Это любопытно, помимо всего прочего. Но что так переродило меня? Поистине, никто из нас не знает, что будет с ним в следующую за этой минуту жизни!

Перед дверью купчихи Заметовой Павел Николаевич остановился и пристально посмотрел на фасад дома. Двухэтажный, старый, с облезшей штукатуркой, дом равнодушно смотрел своими четырьмя окнами на улицу и на человека перед ним. А человек стоял и думал:

«Как всё это будет — ужасно любопытно. Меня могут схватить, и тогда всё будет так глупо и так жалко. В сущности, я на пороге к новой жизни. Кто мне отопрёт дверь, что мне делать с ним? Ага, конечно. Это будет пробой, первым уроком».

И он сильно дёрнул ручку звонка, после чего его сердце как бы перестало биться в ожидании будущей минуты. Минут прошло много, пока за дверью не послышались шаги и звонкий голос спросил:

— Кто там?

«Это кухарка Маришка», — сообразил Павел Николаевич и ощупал под полой своего пальто оружие.

— Сосипатра Андреевна дома?

— Дома. А вы кто?

— Скажите… из… от Бирюкова, — вспомнил Павел Николаевич фамилию хозяина лучшего гастрономического магазина в городе.

Щёлкнул ключ, дверь отворилась, и перед Павлом Николаевичем встала молоденькая девушка с чёрненькими живыми глазками. Это его обескуражило.

— А разве Марины нет дома? — спросил он, не переступая порога.

— Она в баню пошла. Проходи, — сказала девушка, ещё шире растворяя дверь и доверчиво рассматривая лицо гостя.

— А! — задумчиво сказал Павел Николаевич, покусывая свою бороду, — знаете, это очень жаль. Вы такая молодая и… пожалуй, я ворочусь!

— Да господи! Разве не всё равно? — воскликнула девушка, широко открывая глаза.

— Всё равно, вы говорите? Гм! А, пожалуй, вы правы. Хорошо, я иду дальше. Заприте дверь.

— Сейчас запру; не так же оставлю, — усмехнулась она, и снова щёлкнул ключ и загремел какой-то железный крюк.

Девушка наклонилась к ногам Павла Николаевича, желая помочь ему снять калоши, и в этот момент он, высоко взмахнув утюгом, с силой опустил его на её затылок. Удар был верен и прозвучал так тупо. Девушка глубоко вздохнула, ткнулась лицом в пол и вытянулась на нём.

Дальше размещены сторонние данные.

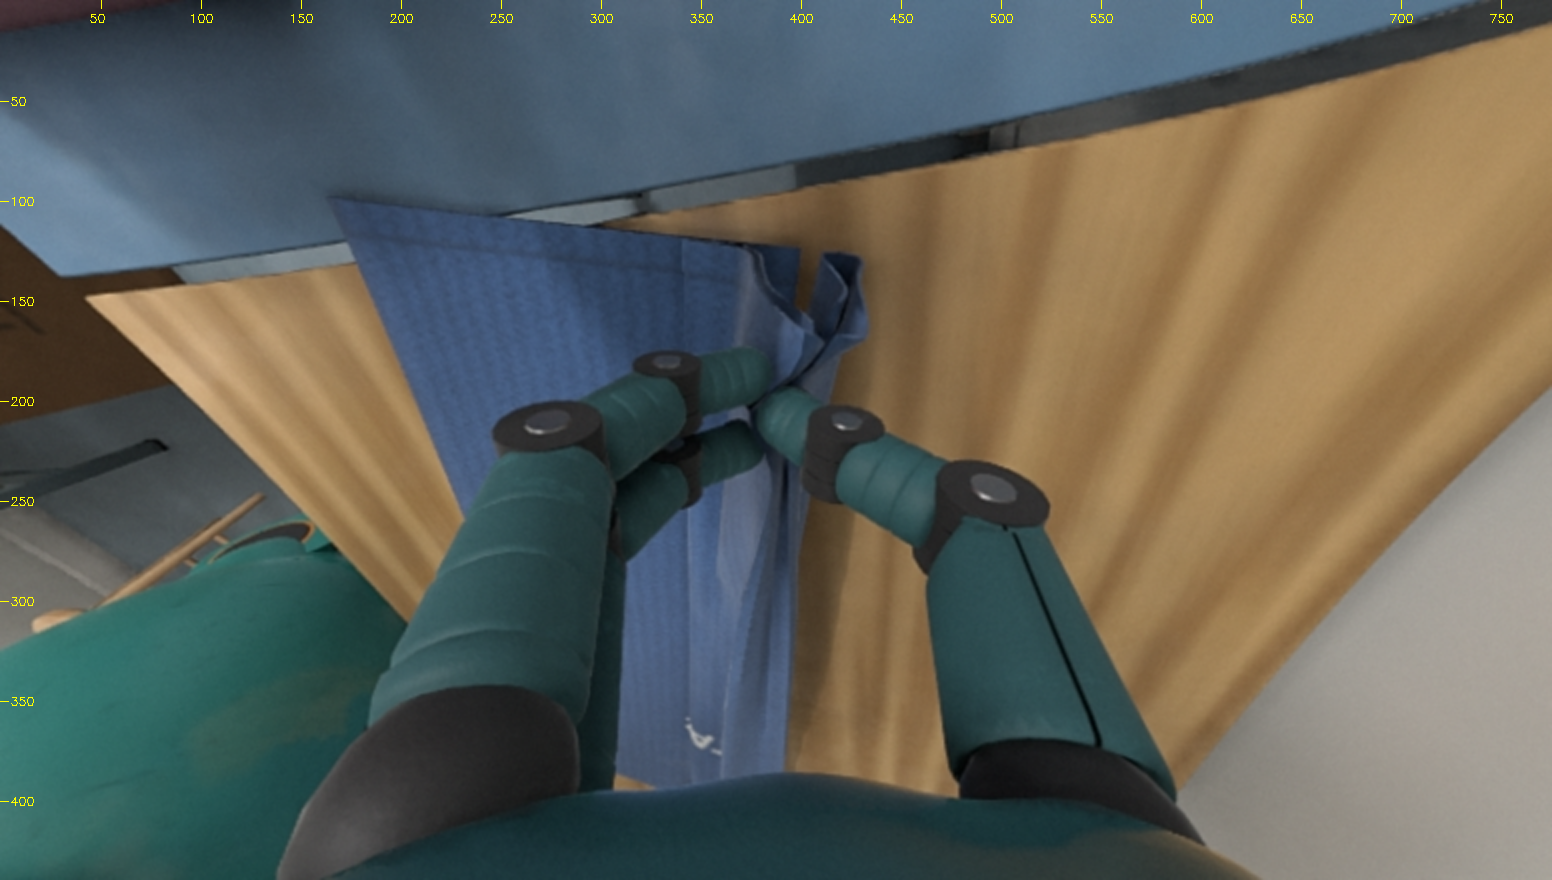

Павел Николаевич слышал, как что-то треснуло и потом ещё что-то металлическое покатилось по полу.

«Это, должно быть, у неё пуговица от корсажа оторвалась, — подумал он, глядя на стройное тело, лежавшее у его ног в складках розового ситца. — Однако я ведь убил человека.

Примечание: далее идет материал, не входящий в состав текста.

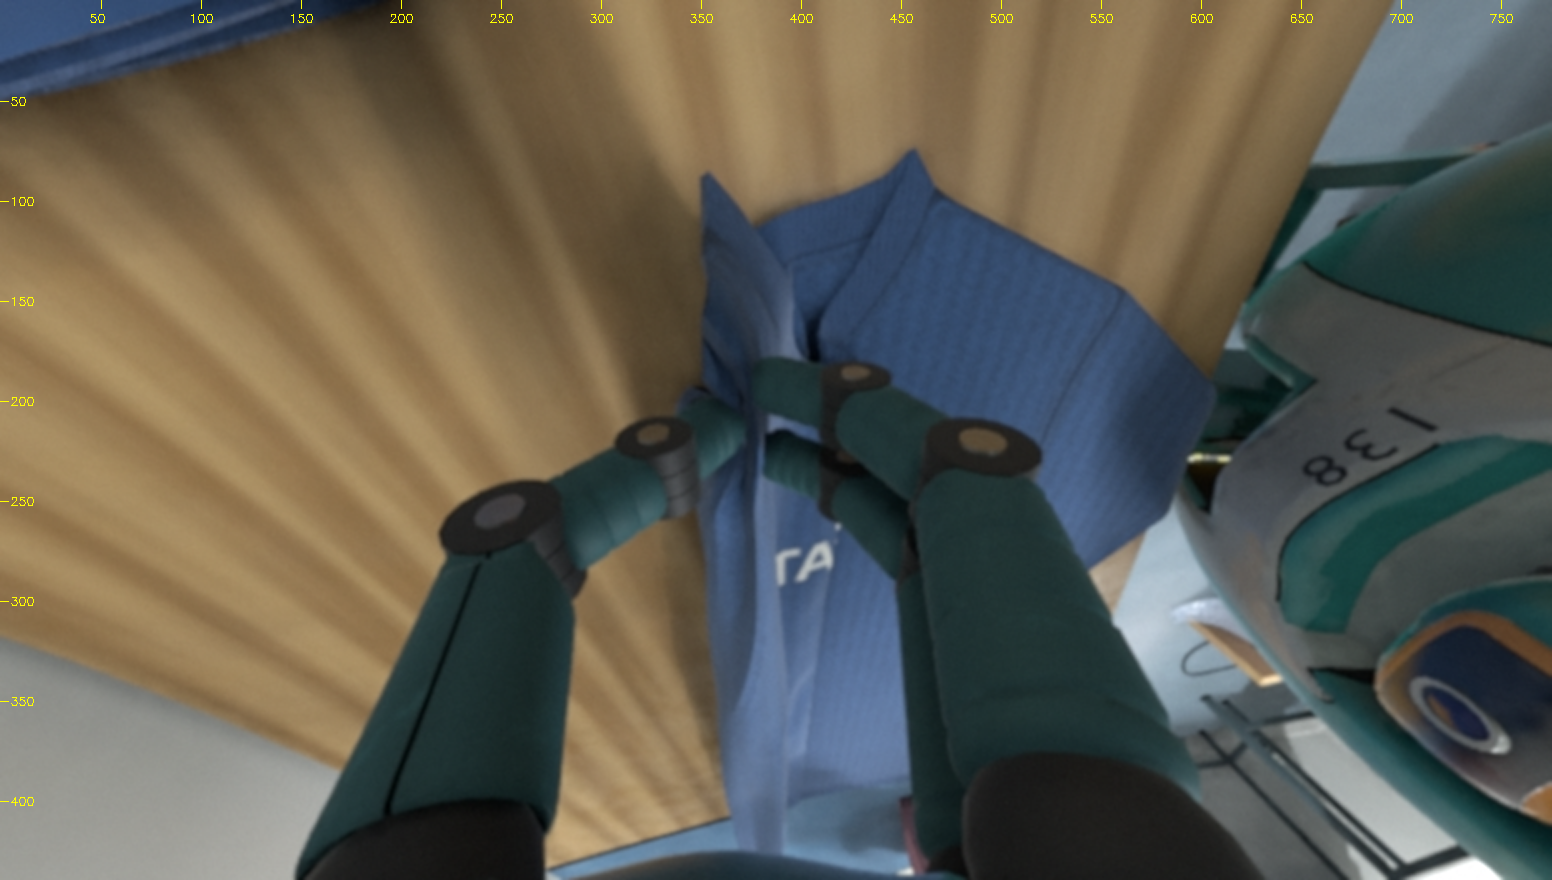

Это не трудно и не страшно. А говорят и пишут, что убить… Ха-ха-ха! Сколько лишнего на свете, сколько лжи! И для чего лгут, говоря о благородстве человека? Для того, чтобы сделать его благородным посредством этой лжи».

— Аннушка, кто пришёл? — раздался сверху женский голос, сухой и твёрдый.

— Это я! — быстро ответил Павел Николаевич и пошёл вверх, шагая по две ступеньки.

— Что вам угодно, батюшка?

На верху лестницы стояла высокая и худая старуха в тёмном платье, с длинным костлявым лицом и длинной же шеей. Она несколько наклонилась вперёд, пытливо всматриваясь в идущего к ней человека.

«А утюг-то я оставил внизу!» — и на мгновение Павел Николаевич замер на месте. Это не укрылось от взгляда Заметовой.

— Что вам угодно? — громче, чем в первый раз, спросила она и отступила шага два назад.

Сзади неё было зеркало, и Павел Николаевич видел шею Заметовой сзади.

— Я от Бирюкова! — сказал он, усмехаясь чему-то и идя на старуху.

— Постой, постой! — произнесла она, простирая обе свои руки.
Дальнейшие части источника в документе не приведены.